Mr Rosenthal then responded that all the financial information is public and available, and all the financial updates are made each month at Fairfield Hills Authority meetings, and are viewable online in the minutes.

“Did you ever ask the finance director?” Mr Rosenthal asked Mr Cole.

“No,” Mr Cole responded. “Why didn’t you tell us? I don’t have time to look [the information] up myself.”

Mr Cole then went on to say he recently joined the Independent Party of Newtown (IPN), “not to kill anybody, just to ask questions.”

“I’ve lived in a lot of towns and seen bad things happen in every one,” he said.
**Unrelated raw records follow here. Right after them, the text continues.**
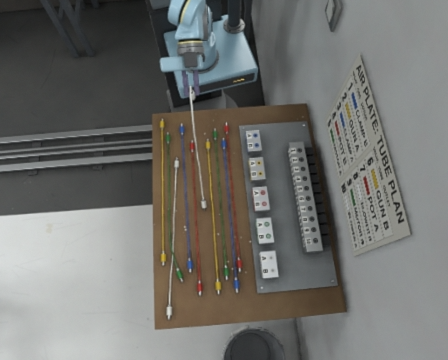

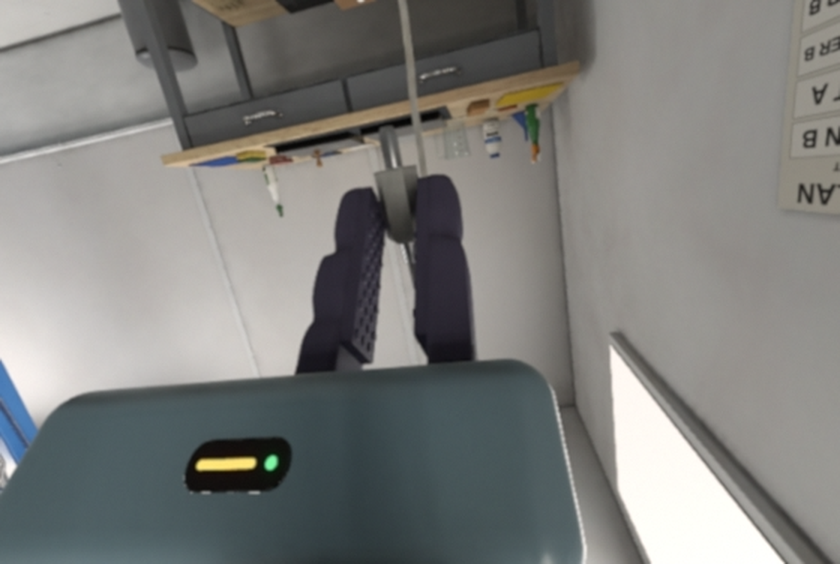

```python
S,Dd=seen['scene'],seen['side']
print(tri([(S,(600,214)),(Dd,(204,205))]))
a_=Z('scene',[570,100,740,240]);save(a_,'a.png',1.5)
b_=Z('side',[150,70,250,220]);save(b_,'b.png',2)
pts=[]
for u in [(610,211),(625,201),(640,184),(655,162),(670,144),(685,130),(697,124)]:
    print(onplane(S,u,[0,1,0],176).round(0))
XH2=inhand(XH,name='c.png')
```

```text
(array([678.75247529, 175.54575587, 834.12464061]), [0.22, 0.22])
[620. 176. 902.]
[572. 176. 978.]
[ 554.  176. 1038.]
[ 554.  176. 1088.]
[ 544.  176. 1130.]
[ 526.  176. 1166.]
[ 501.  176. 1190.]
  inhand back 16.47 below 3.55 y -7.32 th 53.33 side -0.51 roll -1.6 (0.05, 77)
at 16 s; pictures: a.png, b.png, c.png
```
Mr Mangiafico then thanked Mr Cole for being the only private citizen to attend the forum, along with Police Commissioner Bruce Walczak, who is also the chairman of the IPN, and Republican Councilwoman Patricia Llodra, who has since announced her candidacy for first selectman.

“This meeting started with contention,” Mr Mangiafico said. “I think the whole issue of Fairfield Hills is poorly communicated, not by design, and partly it’s our own fault. The responsibility doesn’t lie with the Fairfield Hills Authority — it lies with the Board of Selectmen.”

Mr Rosenthal complained that “some people get all the answers to their questions, but don’t like them, so they claim there’s no answers.”

Mr Mangiafico said he agreed. “When the answers are not what people expect they get upset.”

Mr Walczak also requested that selectmen entertain the possibility of developing a report to outline possible future costs related to Fairfield Hills.

“We have no sense of a cost to complete it. Will it be $5 million, $10 million, $20 million?” the commissioner asked.

Mr Walczak also chatted at length with the selectmen about the possibility of a future expansion or relocation of Police Headquarters, possibly to Fairfield Hills.

During the regular selectmen’s meeting May 4, the board sealed the deal on a new high school expansion by completing the last legal step in the process by approving the bonding.

Mr Rosenthal moved the motion, but questioned why the town had to bond the full $38.8 million approved by voters, when the Public Building and Site Commission verified the project bids came in $1.1 million under budget.

Mr Borst said that the town’s bond counsel issued a ruling that selectmen would have to begin the entire bonding procedure from the beginning if they changed the amount of the bond at this final stage. Town Finance Director Robert Tait then reassured the selectmen that any bonding would be made to meet expenses as presented, and that in the unlikely event of slightly overbonding, the surplus would immediately be applied to reducing the debt service line in the next year’s budget.

He confirmed that the $1.1 million difference between the approved bonding and the final bids would not go into a building contingency fund administered by the school district.

Selectman Mangiafico heralded the outcome of the bidding, which dropped the estimated cost for construction more than $7 million since the original bids for the project were calculated in 2008.

“This is good news coming out of the country’s economic downfall,” Mr Mangiafico said.